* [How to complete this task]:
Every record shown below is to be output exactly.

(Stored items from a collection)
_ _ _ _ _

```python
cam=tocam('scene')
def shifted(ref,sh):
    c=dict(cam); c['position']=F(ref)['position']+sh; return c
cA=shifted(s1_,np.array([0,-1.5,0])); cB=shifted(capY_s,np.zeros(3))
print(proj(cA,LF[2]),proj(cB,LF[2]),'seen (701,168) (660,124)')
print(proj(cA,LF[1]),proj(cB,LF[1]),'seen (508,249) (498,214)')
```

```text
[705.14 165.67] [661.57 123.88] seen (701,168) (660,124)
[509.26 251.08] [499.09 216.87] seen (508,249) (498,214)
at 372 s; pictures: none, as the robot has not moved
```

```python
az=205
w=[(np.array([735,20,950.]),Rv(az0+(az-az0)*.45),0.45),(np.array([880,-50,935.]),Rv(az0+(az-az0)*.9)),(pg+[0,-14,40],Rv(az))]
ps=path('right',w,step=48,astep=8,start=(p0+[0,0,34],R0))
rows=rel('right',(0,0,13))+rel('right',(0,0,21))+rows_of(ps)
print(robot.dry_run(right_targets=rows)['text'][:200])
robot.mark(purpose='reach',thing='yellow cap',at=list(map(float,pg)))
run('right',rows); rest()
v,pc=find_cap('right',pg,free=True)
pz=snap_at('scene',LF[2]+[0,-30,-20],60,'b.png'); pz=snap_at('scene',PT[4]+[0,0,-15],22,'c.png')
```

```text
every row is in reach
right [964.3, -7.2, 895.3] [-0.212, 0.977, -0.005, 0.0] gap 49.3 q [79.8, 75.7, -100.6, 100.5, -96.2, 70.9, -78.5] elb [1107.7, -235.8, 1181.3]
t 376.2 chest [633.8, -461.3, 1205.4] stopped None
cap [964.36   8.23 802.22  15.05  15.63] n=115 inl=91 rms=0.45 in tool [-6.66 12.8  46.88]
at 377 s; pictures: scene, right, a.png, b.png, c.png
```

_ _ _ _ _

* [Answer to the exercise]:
```python
cam=tocam('scene')
def shifted(ref,sh):
    c=dict(cam); c['position']=F(ref)['position']+sh; return c
cA=shifted(s1_,np.array([0,-1.5,0])); cB=shifted(capY_s,np.zeros(3))
print(proj(cA,LF[2]),proj(cB,LF[2]),'seen (701,168) (660,124)')
print(proj(cA,LF[1]),proj(cB,LF[1]),'seen (508,249) (498,214)')
```

```text
[705.14 165.67] [661.57 123.88] seen (701,168) (660,124)
[509.26 251.08] [499.09 216.87] seen (508,249) (498,214)
at 372 s; pictures: none, as the robot has not moved
```

```python
az=205
w=[(np.array([735,20,950.]),Rv(az0+(az-az0)*.45),0.45),(np.array([880,-50,935.]),Rv(az0+(az-az0)*.9)),(pg+[0,-14,40],Rv(az))]
ps=path('right',w,step=48,astep=8,start=(p0+[0,0,34],R0))
rows=rel('right',(0,0,13))+rel('right',(0,0,21))+rows_of(ps)
print(robot.dry_run(right_targets=rows)['text'][:200])
robot.mark(purpose='reach',thing='yellow cap',at=list(map(float,pg)))
run('right',rows); rest()
v,pc=find_cap('right',pg,free=True)
pz=snap_at('scene',LF[2]+[0,-30,-20],60,'b.png'); pz=snap_at('scene',PT[4]+[0,0,-15],22,'c.png')
```

```text
every row is in reach
right [964.3, -7.2, 895.3] [-0.212, 0.977, -0.005, 0.0] gap 49.3 q [79.8, 75.7, -100.6, 100.5, -96.2, 70.9, -78.5] elb [1107.7, -235.8, 1181.3]
t 376.2 chest [633.8, -461.3, 1205.4] stopped None
cap [964.36   8.23 802.22  15.05  15.63] n=115 inl=91 rms=0.45 in tool [-6.66 12.8  46.88]
at 377 s; pictures: scene, right, a.png, b.png, c.png
```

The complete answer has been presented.